Addressing the Issue: Fat Loss and Calorie Counting

September 15, 2021

Its a pretty common goal of many people seeking personal training. Lose weight. I hear this statement at least once every week from someone new. It’s not uncommon for many of us to feel like we should shed a few pounds. Maybe you want to get ready for beach season or fit into an old pair of jeans. Perhaps you want to impress your significant other with a 6 pack or hourglass shape. What do we do? We hit the gym and eat grass. We’ve all heard it before. Exercise and diet to lose weight. Well, here’s the issue. I must first point out that I really dislike the term weight loss. When the average person says “I want to lose weight”, I cringe. That to me means they justify results by looking at the scale and that’s wrong. If I put someone on a strength program, they will build muscle and gain mass. The additional muscle requires more fuel to function meaning fat stores are utilized. Now, does this reflect on the scale? Typically not how the client would like.

Let’s be clear, it’s fat loss. If after a month you hop on the scale and get upset, I urge you to consider this possibility. What if you actually put on some muscle and burned some fat? Possible? Of course! That’s more likely the case! To be clear, FAT loss is the goal, NOT weight loss. When many people consider how to lose fat mass, it has become pretty stereotypical to say things like “just hop on a treadmill for a bit” or “cut back on your calories a little”. Again, it goes back to what people have either seen on TV or read online that influences their perception of weight loss.

A very common trend is counting calories. This is the most common method of quantifying a plan to lose weight through diet for the majority of the population. But is it really that effective? The answer can be described as two-fold. First off, a calorie is a unit of measure. A single calorie is the amount of energy needed to raise the temperature of water by 1 degree Celsius. Calories in equals Calories out. Right? That’s what people tend to agree to. It would make sense on paper. The amount of energy put into your body must be used to be expended. If not enough energy was utilized, it would be stored until needed. The fact is, Calories in and Calories out is simple physics. We cannot argue that. However, I urge you to consider this. Is every Calorie equal? For example, would you consume 500 Calories of pasta before going for a workout or 500 Calories of chicken? It is in that example lies the conflict.

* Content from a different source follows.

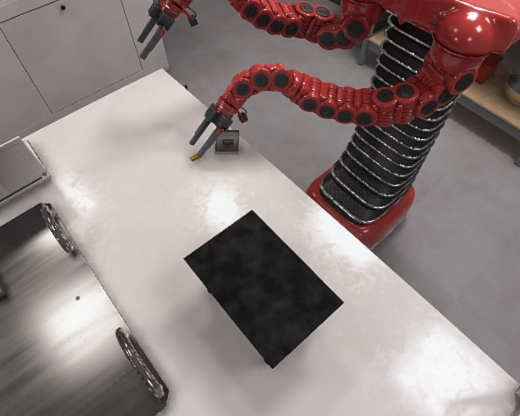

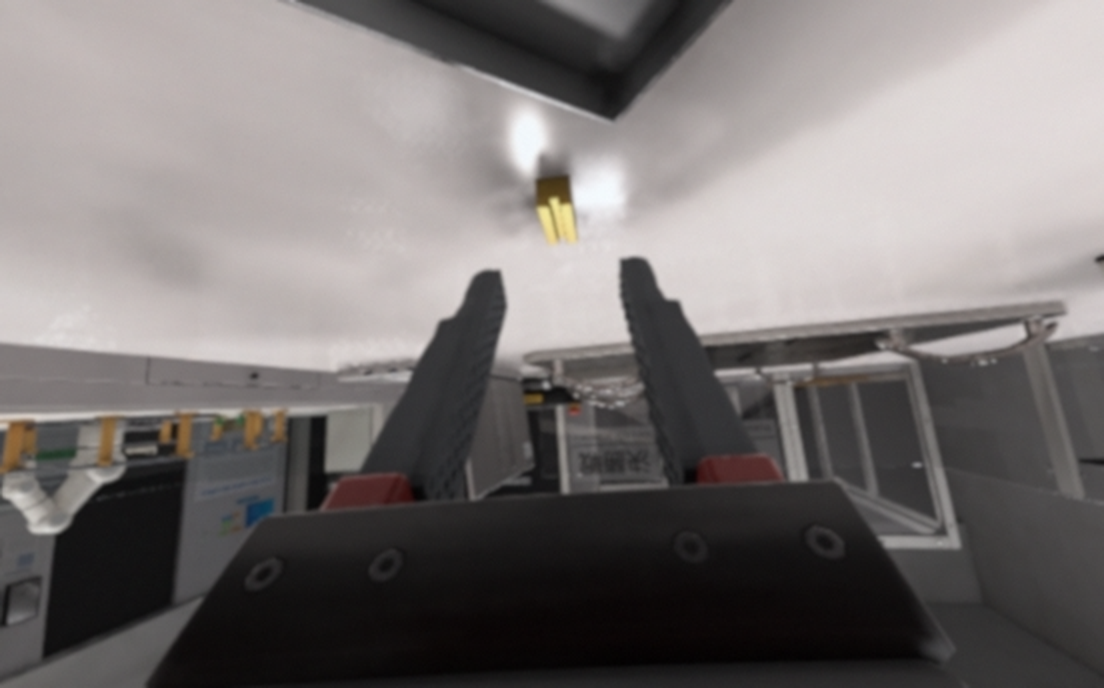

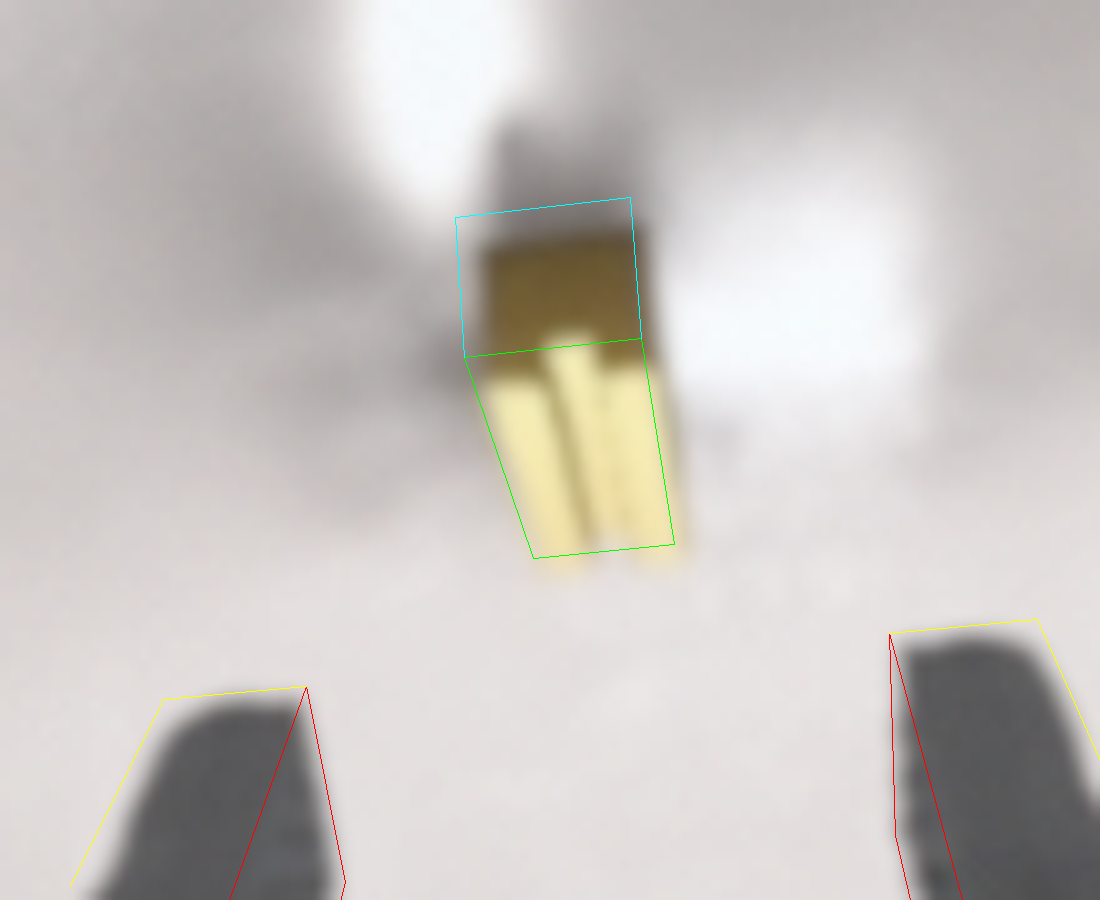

Yes, the physics of Calories is correct, but that is on the assumption that every Calorie is equal to another. What I mean by this is to take into consideration another factor called the Thermic Effect of Food. This put simply means that the food you consume requires energy for it to be processed. Some foods, such as proteins, require more energy to process. Other foods, such as carbohydrates, require less energy for processing.

It’s pretty neat to think that the calories you consume are actually used to process the calories you just consumed. So what does this mean for the average person attempting to lose fat mass? It means DO NOT count calories, but instead consider what TYPE of calories you are consuming. Food products such as simple sugars require very little energy for processing meaning you have to utilize the energy for it to be burned. Now, is the Thermic Effect of Food going to shed all your fat mass for you? No. Not on it’s own. Like any effective fat loss program, a combination of improved nutrition and an effective strength plans will give you your best shot. If you tend to have a higher Basal Metabolic Rate, that’s a plus as well (for all you lucky genetics out there). A well planned diet with appropriate food balances is more beneficial than one with forcibly starved calories.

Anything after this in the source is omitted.